A comparison of methods for combining quality and efficiency performance measures: profiling the value of hospital care following acute myocardial infarction

Abstract:

Health plans have begun to combine data on the quality and cost of medical providers in an attempt to identify and reward those that offer the greatest 'value.' The analytical methods used to combine these measures in the context of provider profiling have not been rigorously studied. We propose three methods to measure and compare the value of hospital care following acute myocardial infarction by combining a single measure of quality, in-hospital survival, and the cost of an episode of acute care.

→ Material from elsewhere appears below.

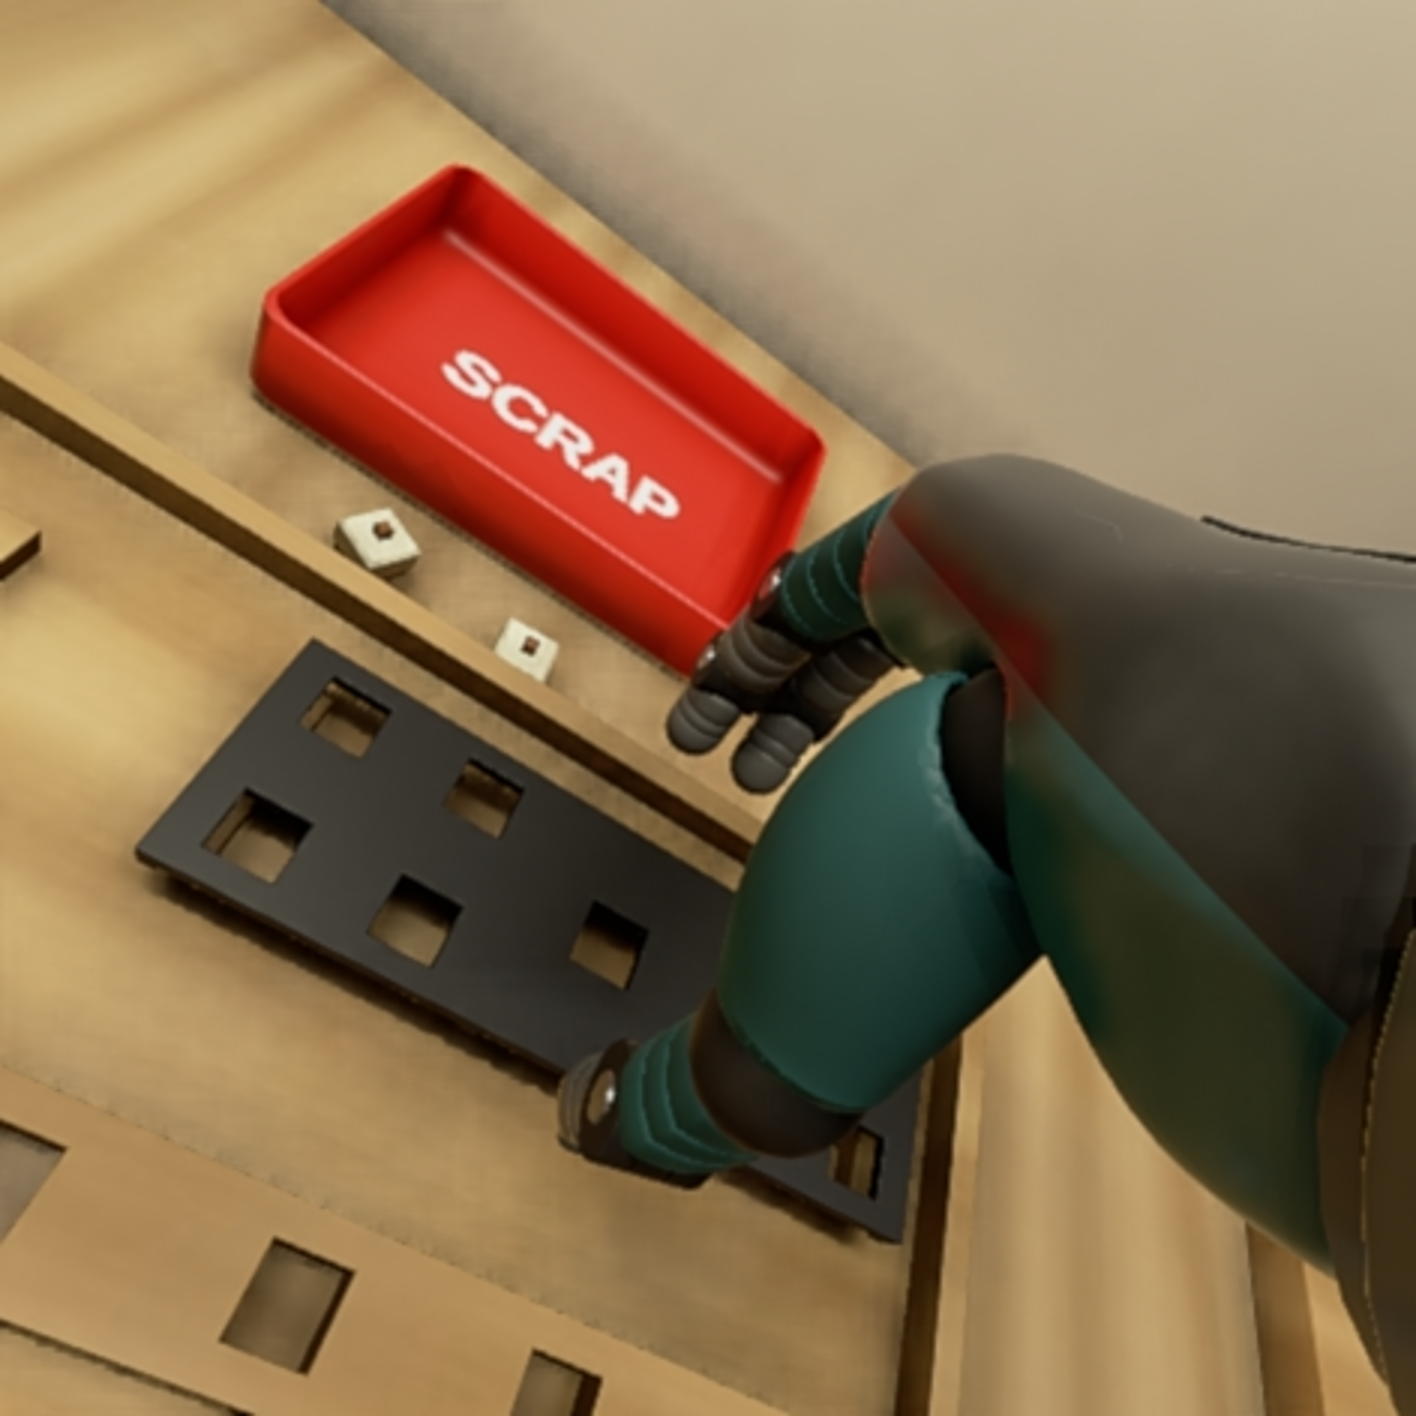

To illustrate these methods, we use administrative data for heart attack patients treated at 69 acute care hospitals in Massachusetts in fiscal year 2003. In the first method we reproduce a common approach to value profiling by modeling the two case mix-standardized outcomes independently. In the second approach, survival is regressed on patient risk factors and the average cost of care at each hospital. The third method models survival and cost for each hospital jointly and combines the outcomes on a common scale using a cost-effectiveness framework. For each method we use the resulting parameter estimates or functions of the estimates to compute posterior tail probabilities, representing the probability of being classified in the upper or lower quartile of the statewide distribution. Hospitals estimated to have the highest and lowest value according to each method are compared for consistency, and the advantages and disadvantages of each approach are discussed.